A simple plan to ruin your boss: plant child porn on his PC


A disgruntled maintenance worker at a UK secondary school has been accused of planting child pornography on his boss' computer in order to have his boss fired and to ruin the man's life.

The perpetrator allegedly mailed a CD containing child pornography to the police, claiming that it came from his boss' computer. He also planted child porn on his boss' laptop and then phoned in an anonymous tip to the police, who seized the laptop and arrested the victim.

Police eventually traced the anonymous mobile call back to the disgruntled employee, who had been bragging at a barbecue that he planned to carry out just such a scheme against his boss.

Why would he do such a thing? The boss was a real jerk.

According to the UK Press Association, that boss was maintenance supervisor Eddie Thompson, who last week told a court that his relationship with other staff at the school "was not a good one. I have a reputation of being exceedingly grumpy, bad tempered, and irascible—that's what I am."

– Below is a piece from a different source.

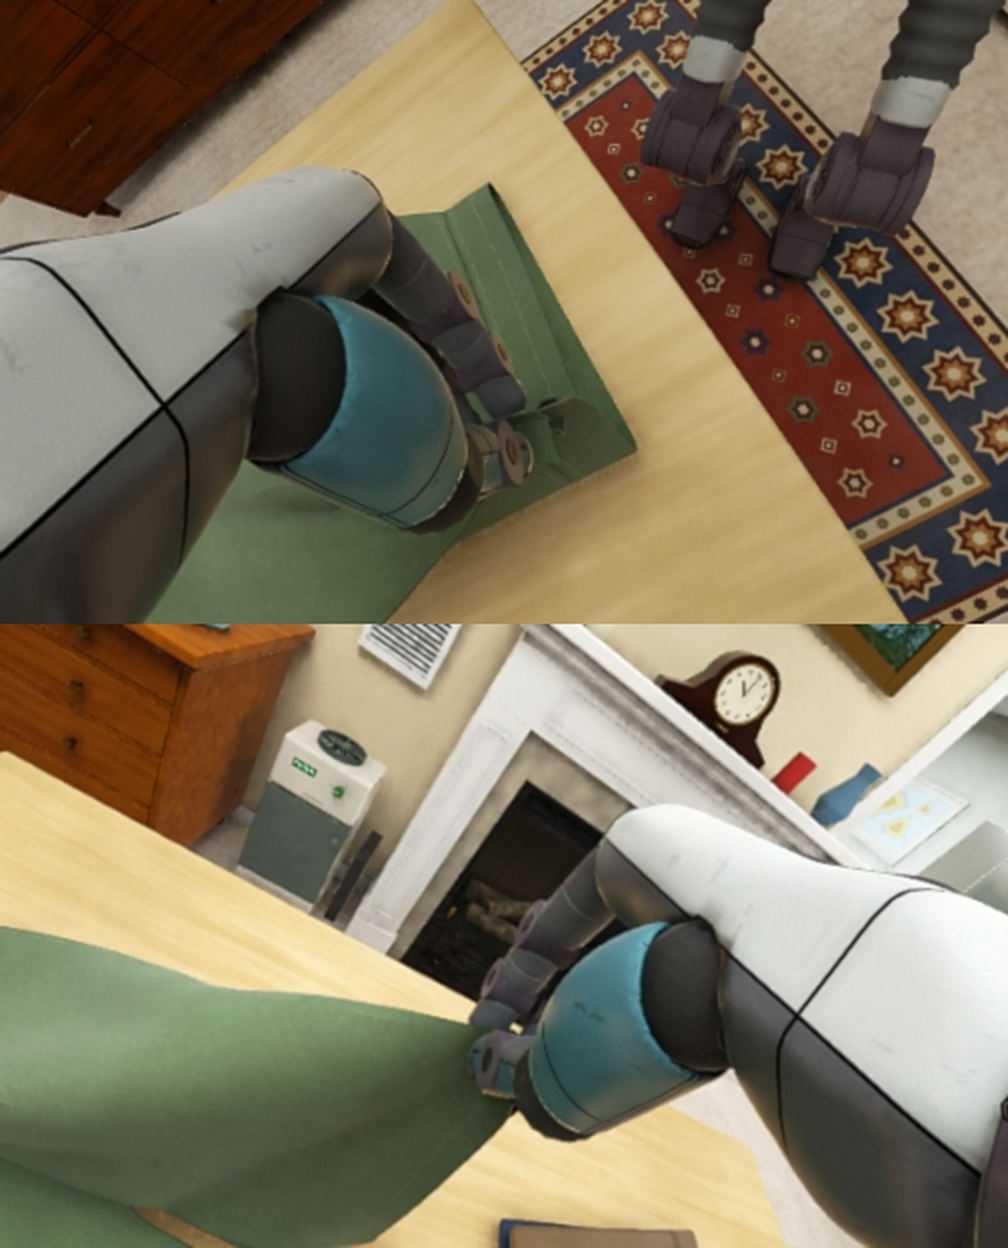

What's frightening about this story is not only that it happened, but that the original porn planting and subsequent arrest happened in 2006, and real story didn't come out until 2007, when the disgruntled employee was finally arrested. The boss and his wife spent the intervening year being terrorized by angry neighbors and shunned by friends, family, and coworkers. The case is currently being tried in court, which is why all of the details are in the public eye now (and UK papers have been having a field day with them).

The stigma of possessing child porn means that such allegations, even if later proven untrue, can be damning. And the allegation can indeed turn out to be untrue. In 2002, UK police accused over 7,000 people of purchasing child porn from a website, but it later turned out that hundreds of them were merely victims of credit card fraud. Their credit cards had been stolen and used to purchase child porn, so they ended up getting caught in the police dragnet. One of those victims was Simon Bunce, a UK resident whose identity was stolen by a pedophile. Bunce was caught up in the aforementioned pedophile sting, dubbed Operation Ore. Before being fully cleared by the police, Bunce lost his high-paying job, and his family members disowned him. He may never be able to repair the damage to his reputation.

Correction: Operation Ore was in 2002, not 2007. It was only later in the decade that many of the stories of those falsely accused began to emerge.